Jan 16, 2009

Entertainment - Kutcher and Digg plan Sundance Internet reality show

Glenn Chapman

SAN FRANCISCO (AFP) – Actor Ashton Kutcher and Digg website founder Kevin Rose plan to use the prestigious Sundance Film festival as a stage for an online game show pitting "social media mavens" against each other in zany challenges.

"24 Hours @ Sundance" will stream live online, with four popular bloggers vying in feats such as making the longest call to Austria using a mobile phone borrowed from an unsuspecting stranger.

A tougher task will be for each blogger to get a Sundance attendee to say that Kutcher should have received an Oscar for his film "Dude, Where's My Car?" and mean it.

David Mackenzie's new film "Spread" starring Kutcher also premieres at Sundance.

"It really is the birth of a new kind of reality television," Kutcher said Wednesday.

"A game-reality-news show. The contestants will have to engage their online communities to help them navigate the roads of Kevin's and Ashton's crazy challenges."

The contest starts January 17 in Park City, Utah, two days into the prestigious Sundance Film Festival taking place there.

Every three hours until the next morning, bloggers Meghan Asha, Matt Marshall, C.J. Peters and Irina Slutsky will be given five new tasks to complete as quickly as possible.

The contestants will chronicle their adventures with video cameras in Nokia mobile telephones and the action will be streamed live to 24hoursatsundance.com on the Internet using Qik software platform.

"If we screw up and it goes on live, there is no taking it back," Rose said.

"All their audiences will be following along on the Web and have a forum to give instant feedback. If the mavens don't have an answer they can ask their audience, have them do the research and get back pretty much in real time."

Qik lets people with mobile telephone video cameras share what they see and hear with folks elsewhere and swap instant messages simultaneously using the Internet.

Kutcher and his Katalyst Media partner Jason Goldberg became Qik fans after seeing the technology demonstrated by the startup at a TechCrunch 50 gathering in San Francisco last year.

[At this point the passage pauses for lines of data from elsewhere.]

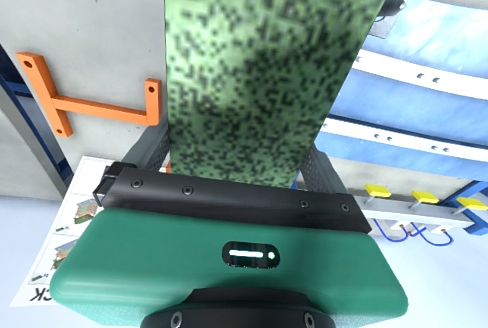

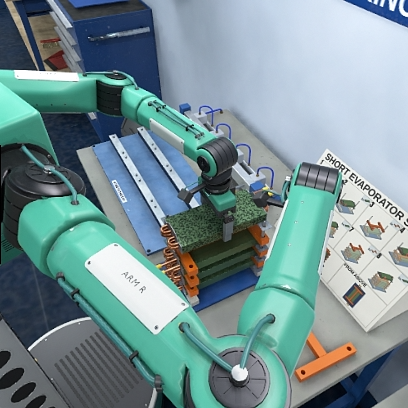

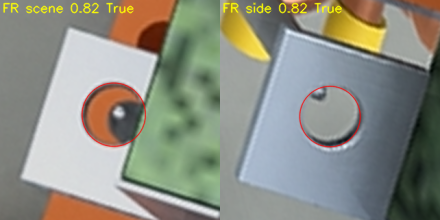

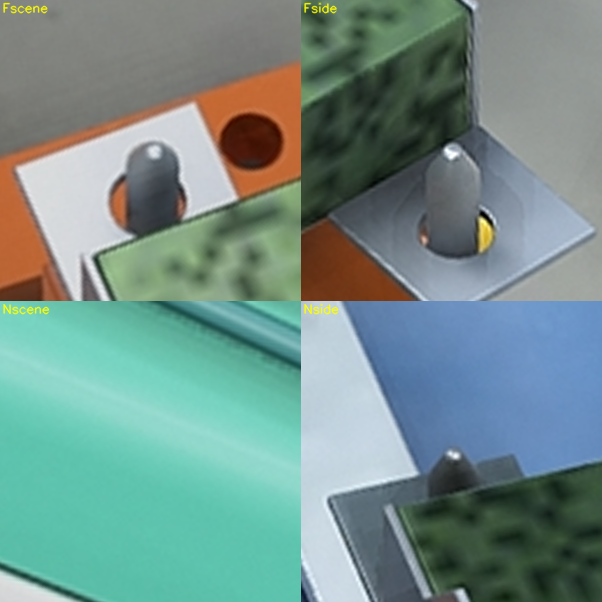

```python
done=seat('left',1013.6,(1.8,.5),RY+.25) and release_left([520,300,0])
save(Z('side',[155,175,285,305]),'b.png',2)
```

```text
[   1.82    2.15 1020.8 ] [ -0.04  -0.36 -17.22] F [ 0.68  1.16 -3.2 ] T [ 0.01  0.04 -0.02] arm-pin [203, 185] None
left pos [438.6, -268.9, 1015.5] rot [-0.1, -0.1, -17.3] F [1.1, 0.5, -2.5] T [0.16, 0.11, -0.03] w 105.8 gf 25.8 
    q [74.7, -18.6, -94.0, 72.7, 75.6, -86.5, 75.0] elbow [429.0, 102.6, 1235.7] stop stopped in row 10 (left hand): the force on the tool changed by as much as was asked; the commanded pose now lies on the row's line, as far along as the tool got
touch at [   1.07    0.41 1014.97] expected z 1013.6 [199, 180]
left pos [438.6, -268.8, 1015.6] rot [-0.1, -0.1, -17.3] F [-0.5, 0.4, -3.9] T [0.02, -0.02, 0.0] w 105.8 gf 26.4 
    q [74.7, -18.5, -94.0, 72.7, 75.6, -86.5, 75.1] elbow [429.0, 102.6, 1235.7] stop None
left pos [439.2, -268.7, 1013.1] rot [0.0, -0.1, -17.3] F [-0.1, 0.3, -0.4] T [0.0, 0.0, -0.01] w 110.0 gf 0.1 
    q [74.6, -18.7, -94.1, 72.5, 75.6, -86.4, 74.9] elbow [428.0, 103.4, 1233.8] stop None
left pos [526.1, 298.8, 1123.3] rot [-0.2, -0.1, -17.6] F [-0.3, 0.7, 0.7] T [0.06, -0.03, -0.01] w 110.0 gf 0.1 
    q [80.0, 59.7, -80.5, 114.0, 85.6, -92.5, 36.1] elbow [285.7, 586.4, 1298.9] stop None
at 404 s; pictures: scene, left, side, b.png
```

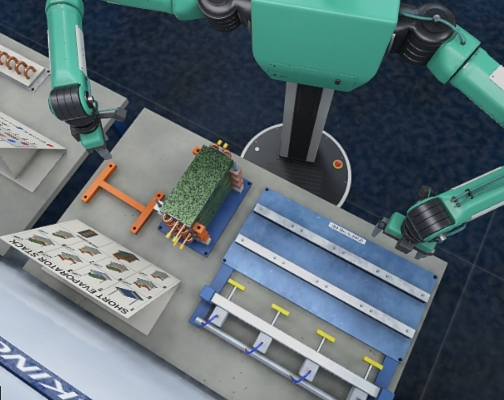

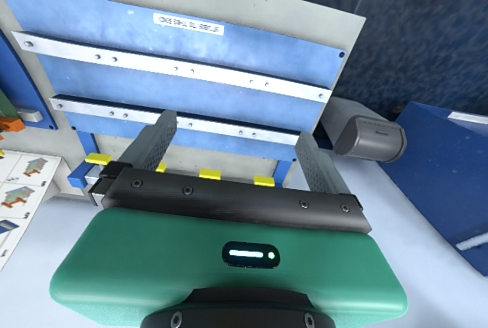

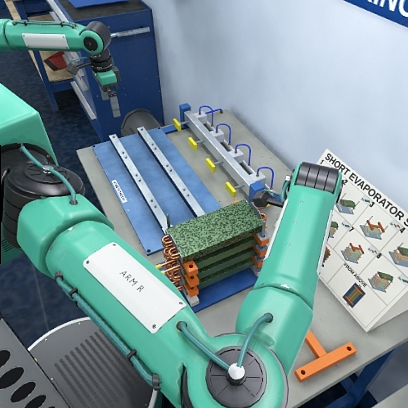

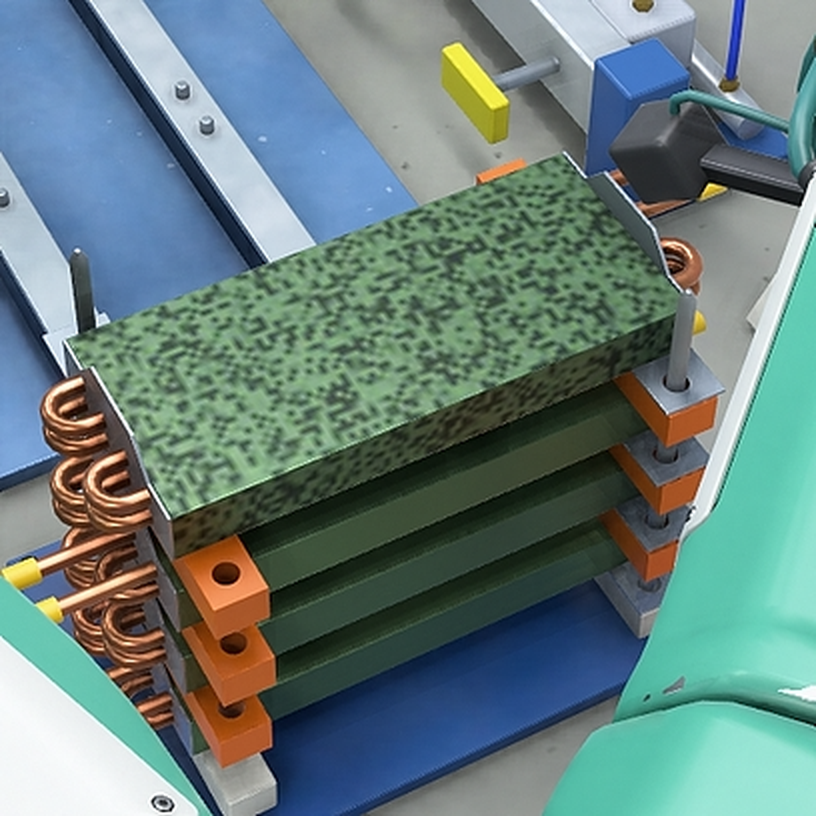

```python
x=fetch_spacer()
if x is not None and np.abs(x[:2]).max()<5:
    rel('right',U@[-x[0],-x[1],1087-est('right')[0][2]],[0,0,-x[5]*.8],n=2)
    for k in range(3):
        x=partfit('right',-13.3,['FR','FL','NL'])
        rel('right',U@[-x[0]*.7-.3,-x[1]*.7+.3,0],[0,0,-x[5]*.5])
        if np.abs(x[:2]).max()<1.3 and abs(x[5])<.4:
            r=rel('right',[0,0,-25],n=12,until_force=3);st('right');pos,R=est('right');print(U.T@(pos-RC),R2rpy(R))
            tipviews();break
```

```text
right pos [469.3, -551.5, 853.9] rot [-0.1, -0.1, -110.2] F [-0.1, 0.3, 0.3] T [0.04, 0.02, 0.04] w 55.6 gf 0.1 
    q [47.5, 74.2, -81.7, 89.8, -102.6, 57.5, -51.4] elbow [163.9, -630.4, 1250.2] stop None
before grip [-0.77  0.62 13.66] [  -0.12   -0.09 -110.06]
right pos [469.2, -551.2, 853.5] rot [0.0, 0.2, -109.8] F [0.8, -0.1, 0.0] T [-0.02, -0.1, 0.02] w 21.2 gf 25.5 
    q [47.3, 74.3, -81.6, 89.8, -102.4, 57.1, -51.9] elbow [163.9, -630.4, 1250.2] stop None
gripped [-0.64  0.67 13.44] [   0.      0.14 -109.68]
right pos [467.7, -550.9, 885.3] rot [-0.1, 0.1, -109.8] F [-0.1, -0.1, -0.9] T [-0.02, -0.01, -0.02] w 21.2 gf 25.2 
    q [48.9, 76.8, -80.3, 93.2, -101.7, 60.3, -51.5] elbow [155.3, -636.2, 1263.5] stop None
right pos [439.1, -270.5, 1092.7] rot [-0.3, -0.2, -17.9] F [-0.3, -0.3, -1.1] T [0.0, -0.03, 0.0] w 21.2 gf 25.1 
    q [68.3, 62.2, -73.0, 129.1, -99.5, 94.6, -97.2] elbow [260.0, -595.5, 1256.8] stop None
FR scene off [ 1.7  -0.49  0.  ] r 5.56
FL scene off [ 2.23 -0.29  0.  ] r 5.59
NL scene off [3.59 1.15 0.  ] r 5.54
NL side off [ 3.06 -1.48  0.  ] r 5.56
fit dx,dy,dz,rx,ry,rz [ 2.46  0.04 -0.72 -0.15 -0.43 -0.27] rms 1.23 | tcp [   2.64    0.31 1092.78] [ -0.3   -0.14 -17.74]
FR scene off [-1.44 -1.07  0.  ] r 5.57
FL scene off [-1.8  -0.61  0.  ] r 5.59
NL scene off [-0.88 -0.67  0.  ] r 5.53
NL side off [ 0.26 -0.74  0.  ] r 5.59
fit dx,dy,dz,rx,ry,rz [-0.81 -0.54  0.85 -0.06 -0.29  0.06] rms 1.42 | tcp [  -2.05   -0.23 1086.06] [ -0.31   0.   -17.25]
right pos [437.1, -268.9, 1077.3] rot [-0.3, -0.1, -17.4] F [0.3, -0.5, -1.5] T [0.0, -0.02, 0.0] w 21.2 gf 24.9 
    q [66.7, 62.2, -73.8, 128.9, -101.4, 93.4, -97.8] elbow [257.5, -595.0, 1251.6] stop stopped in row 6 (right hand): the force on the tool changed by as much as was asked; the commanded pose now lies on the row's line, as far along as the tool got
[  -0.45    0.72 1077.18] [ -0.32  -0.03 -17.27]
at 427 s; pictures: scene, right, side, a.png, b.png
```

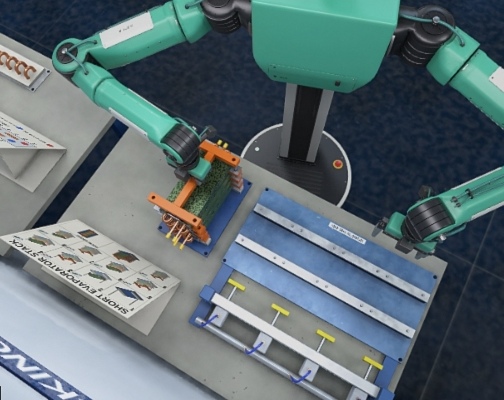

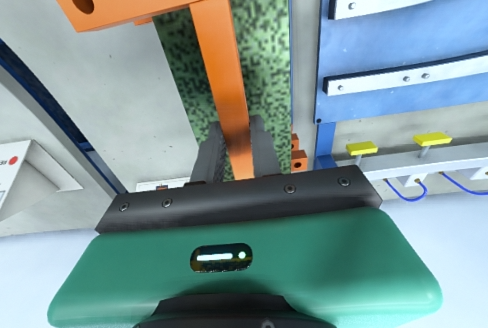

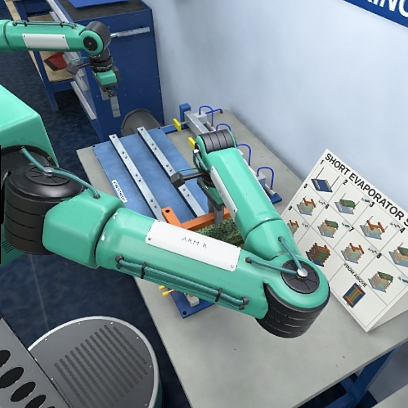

Kutcher and Rose will co-host the game show and decide the winner. Qik and Katalyst have arranged with YouTube to archive show video for viewing on demand online at www.youtube.com/24hoursatsundance.

Kutcher expects Sundance to be a launch pad for an Internet Age iteration of reality television and envisions "24hours @" shows from other big events such as Grand Prix auto racing and the Super Bowl US football championship.

"The trend in TV in general is everything moving closer to live," Kutcher said. "As we move programming to the Web we have the ability to be live in real time with our audience involved. I think that is what people want."

The blogger that is supreme at Sundance wins "bragging rights" and each contender gets to take part in "the birth of a new form of entertainment" as well as attract new readers to their websites, Kutcher said.

Kutcher promised he would not be playing tricks on celebrities, a role he made famous in his television show "Punk'd."

"But, there may be a little manipulation," Kutcher said slyly.